Weitere Pannen: Ermittler haben Erkenntnisse nicht weitergegeben. Rechte Terroristen nahmen falsche Pässe und tauchten ab

Berlin. Die Vorgänge um die rechtsextreme Terrorgruppe NSU werden immer bizarrer. Während es neue Berichte über Ermittlungspannen gab, wurden auch Zahlungen von Sicherheitsbehörden an das Neonazi-Trio bekannt. Der Thüringer Verfassungsschutz soll zudem den Aufenthaltsort der untergetauchten Gruppe zeitweilig gekannt haben. Nach "Focus"-Informationen war den Verfassungsschützern zumindest Mitte 2000 das Versteck in Chemnitz bekannt. Das belege ein Observationsfoto des Trios vom 15. Mai 2000, das in die Akten des Thüringer Landeskriminalamts gelangte und ursprünglich von den Thüringer Verfassungsschützern stammen soll. Der damalige Landesverfassungsschutzpräsident Helmut Roewer hatte im November erklärt, die Fahndung nach den 1998 untergetauchten Rechtsextremisten sei "leider erfolglos" gewesen.

Die Staatsanwaltschaft Erfurt führt derzeit Ermittlungsverfahren wegen des Verdachts der Strafvereitelung im Amt "gegen mehrere Personen". Eine Anhörung der damals für die Fahndung Verantwortlichen sei aber wenig wahrscheinlich. Der Sprecher der Staatsanwaltschaft Erfurt sagte dem "Focus", es sehe danach aus, dass Strafvereitelung im Amt verjährt sei.

Der Thüringer Verfassungsschutz soll laut "Bild am Sonntag" erstmals eine Geldzahlung an das Zwickauer Neonazi-Trio Beate Zschäpe, Uwe Mundlos und Uwe Böhnhardt eingeräumt haben. Demnach ließ der Geheimdienst der Terrorzelle, der zehn Morde zur Last gelegt werden, über Mittelsmänner mehr als 2000 D-Mark für gefälschte Pässe zukommen. Das habe ein Mitarbeiter des Verfassungsschutzes am 6. Dezember dieses Jahres vor der geheim tagenden Kontrollkommission des Thüringer Landtags berichtet. Nach Aussagen des Verfassungsschützers wusste seine Behörde aus abgehörten Telefonaten, dass die Neonazi-Gruppe damals dringend Geld für neue Pässe brauchte.
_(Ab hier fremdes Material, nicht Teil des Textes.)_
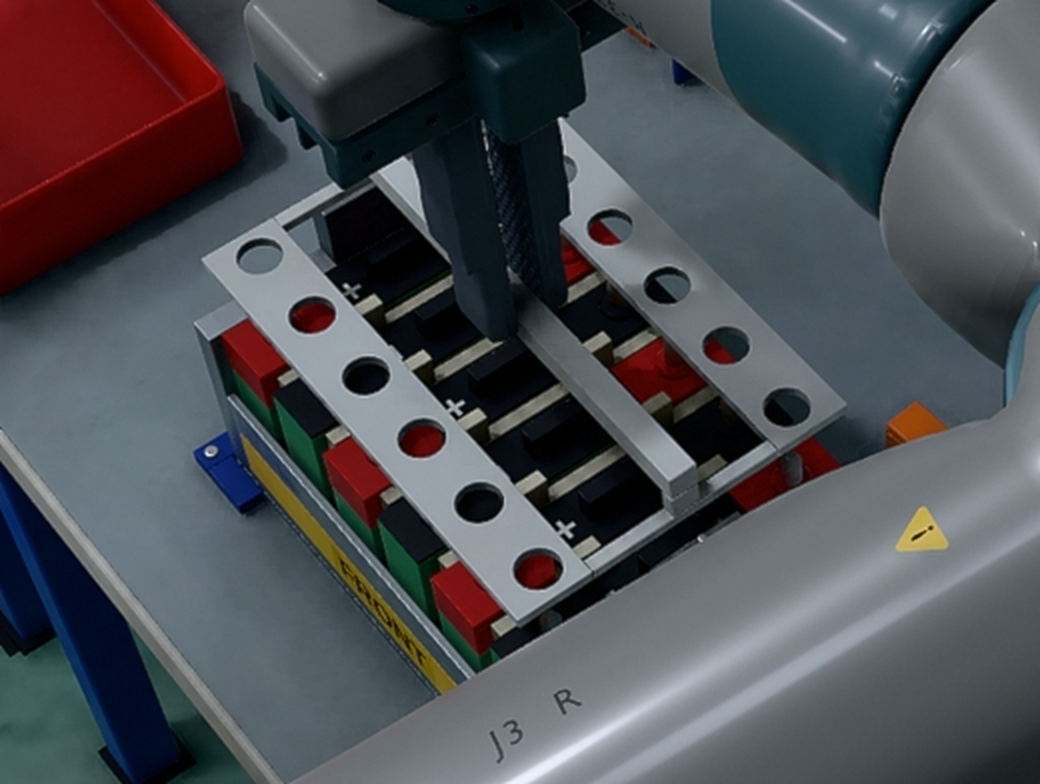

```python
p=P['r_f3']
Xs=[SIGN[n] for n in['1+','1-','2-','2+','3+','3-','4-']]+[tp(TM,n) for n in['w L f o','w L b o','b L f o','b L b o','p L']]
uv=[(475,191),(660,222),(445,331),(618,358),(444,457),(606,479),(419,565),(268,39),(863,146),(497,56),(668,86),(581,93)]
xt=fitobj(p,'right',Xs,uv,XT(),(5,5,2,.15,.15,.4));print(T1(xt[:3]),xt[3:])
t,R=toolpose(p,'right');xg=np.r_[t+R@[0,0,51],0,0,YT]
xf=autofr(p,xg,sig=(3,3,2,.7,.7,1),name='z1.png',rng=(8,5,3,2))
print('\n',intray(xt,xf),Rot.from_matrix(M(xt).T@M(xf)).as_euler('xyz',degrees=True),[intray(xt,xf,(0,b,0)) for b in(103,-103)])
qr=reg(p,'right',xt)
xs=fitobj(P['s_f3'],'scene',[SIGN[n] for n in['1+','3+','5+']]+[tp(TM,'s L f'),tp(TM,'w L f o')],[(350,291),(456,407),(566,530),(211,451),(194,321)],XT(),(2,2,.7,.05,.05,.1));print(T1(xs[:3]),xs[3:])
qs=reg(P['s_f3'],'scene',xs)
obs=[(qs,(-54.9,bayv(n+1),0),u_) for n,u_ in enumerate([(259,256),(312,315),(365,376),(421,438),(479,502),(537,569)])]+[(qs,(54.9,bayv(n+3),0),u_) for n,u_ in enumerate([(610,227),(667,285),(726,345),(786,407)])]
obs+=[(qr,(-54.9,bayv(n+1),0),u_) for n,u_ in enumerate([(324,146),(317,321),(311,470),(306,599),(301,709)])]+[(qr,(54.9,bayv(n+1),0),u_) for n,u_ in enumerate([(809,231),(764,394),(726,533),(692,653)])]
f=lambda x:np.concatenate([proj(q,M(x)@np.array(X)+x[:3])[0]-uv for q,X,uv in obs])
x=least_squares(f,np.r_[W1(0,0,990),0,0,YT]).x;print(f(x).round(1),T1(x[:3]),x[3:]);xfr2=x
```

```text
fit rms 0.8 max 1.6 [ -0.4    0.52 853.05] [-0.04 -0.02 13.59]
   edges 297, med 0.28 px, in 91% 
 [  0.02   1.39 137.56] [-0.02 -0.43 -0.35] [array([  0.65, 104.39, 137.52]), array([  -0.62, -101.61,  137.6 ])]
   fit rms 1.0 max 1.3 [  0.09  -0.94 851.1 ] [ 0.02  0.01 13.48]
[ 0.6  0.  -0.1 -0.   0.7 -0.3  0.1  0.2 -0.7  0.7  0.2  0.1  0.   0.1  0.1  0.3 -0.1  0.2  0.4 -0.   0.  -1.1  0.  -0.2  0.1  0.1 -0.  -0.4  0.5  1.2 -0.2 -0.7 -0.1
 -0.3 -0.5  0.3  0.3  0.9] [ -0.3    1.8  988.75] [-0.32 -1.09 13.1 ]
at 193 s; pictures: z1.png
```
Man habe darauf gesetzt, mithilfe der Geldzahlung Hinweise auf den Aufenthaltsort sowie die Tarnnamen der Rechtsterroristen zu erhalten.
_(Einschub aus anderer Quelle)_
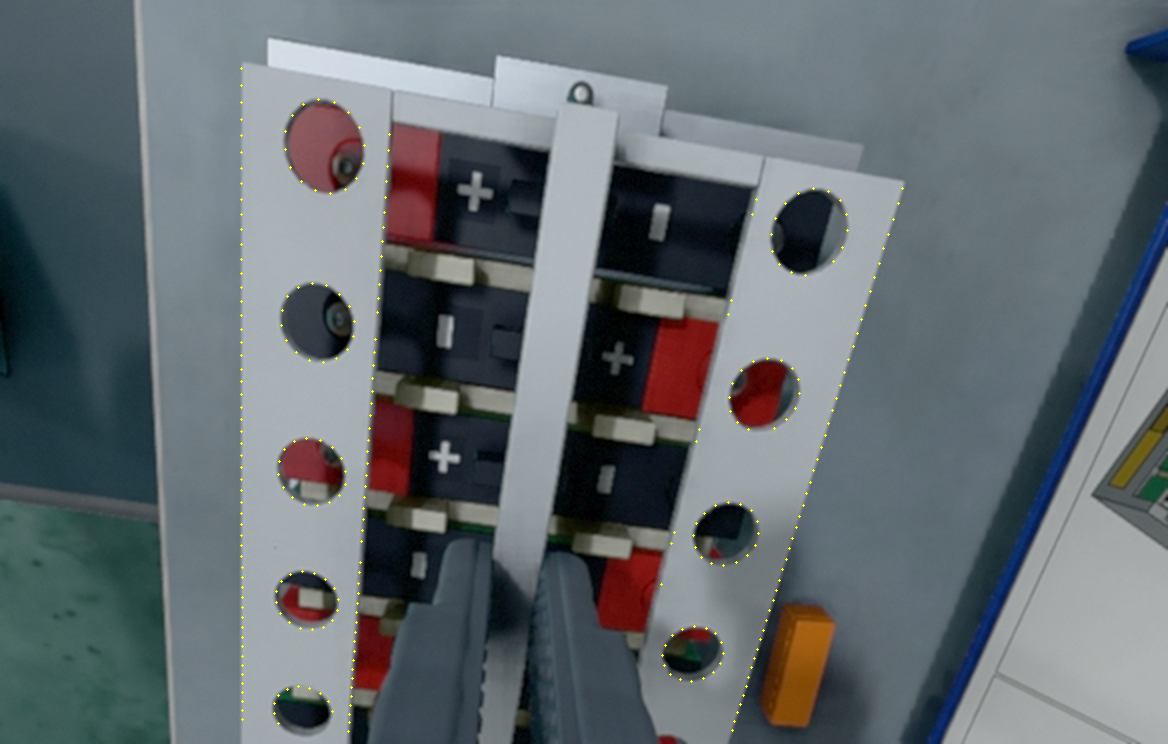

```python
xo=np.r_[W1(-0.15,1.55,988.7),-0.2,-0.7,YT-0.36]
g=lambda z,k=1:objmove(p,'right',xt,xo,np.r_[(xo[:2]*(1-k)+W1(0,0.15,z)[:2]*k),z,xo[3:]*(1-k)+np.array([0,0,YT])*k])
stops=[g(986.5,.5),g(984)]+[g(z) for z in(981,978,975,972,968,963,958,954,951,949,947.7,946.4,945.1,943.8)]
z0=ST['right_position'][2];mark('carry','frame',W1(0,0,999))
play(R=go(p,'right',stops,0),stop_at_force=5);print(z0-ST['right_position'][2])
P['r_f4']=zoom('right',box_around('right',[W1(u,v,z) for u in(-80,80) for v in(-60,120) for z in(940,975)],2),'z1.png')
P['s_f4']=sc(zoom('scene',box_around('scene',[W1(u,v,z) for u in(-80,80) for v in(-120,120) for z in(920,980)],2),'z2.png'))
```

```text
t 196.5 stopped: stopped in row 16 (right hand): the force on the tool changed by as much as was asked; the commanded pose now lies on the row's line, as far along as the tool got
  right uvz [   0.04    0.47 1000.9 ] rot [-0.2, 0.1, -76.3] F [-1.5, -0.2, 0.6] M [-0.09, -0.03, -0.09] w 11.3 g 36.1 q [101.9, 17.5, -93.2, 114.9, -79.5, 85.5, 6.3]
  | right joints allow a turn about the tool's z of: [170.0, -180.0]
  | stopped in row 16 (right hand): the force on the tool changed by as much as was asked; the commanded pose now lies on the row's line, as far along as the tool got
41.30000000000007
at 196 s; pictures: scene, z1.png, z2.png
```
Daher habe der Verfassungsschutz im Jahr 2000 dem NPD-Funktionär Tino Brandt das Geld übergeben, der unter dem Decknamen "Otto" als V-Mann arbeitete. Weil der Verfassungsschutz die Meldeämter aber nicht einweihte, habe die rechte Terrorgruppe mit den neuen Identitäten unerkannt untertauchen können. Am Sonntag bestätigte der Verfassungsschutz, dass die Geldübergabe gescheitert sei, da ein Mittelsmann das Geld für sich selbst verwendet habe. Sollten sich die Angaben bewahrheiten, wäre das ein "Skandal erschreckenden Ausmaßes", sagte Grünen-Chefin Claudia Roth. "Aufgabe des Verfassungsschutzes ist es, die Demokratie gegen Rechtsterrorismus und Rechtsextremismus wirkungsvoll zu schützen, und bestimmt nicht, diesen auch noch finanziell zu fördern."
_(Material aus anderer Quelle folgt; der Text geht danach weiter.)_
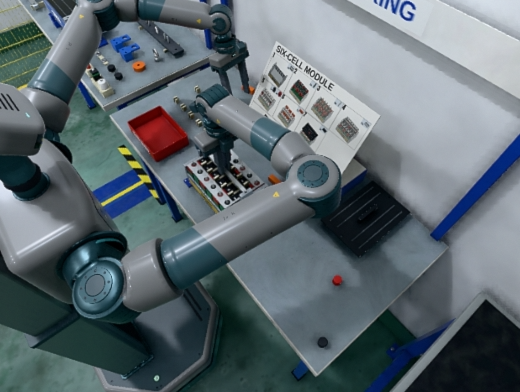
Der Präsident des Bundesamtes für Verfassungsschutz, Heinz Fromm, warnt vor übertriebenen Erwartungen an ein NPD-Verbot. Das Problem der rechtsextremen Gewalt sei "mitnichten gelöst", sagte Fromm dem "Tagesspiegel". Militante neonazistische Akteure wollten schon jetzt mit der NPD nichts zu tun haben. Diese Neonazis hielten die Partei "für verbürgerlicht und nicht radikal genug", sagte Fromm.

Ob es eine Spur von der Zwickauer Terrorzelle zu einem Brand mit neun Toten in Ludwigshafen im Februar 2008 gibt, ist noch unklar.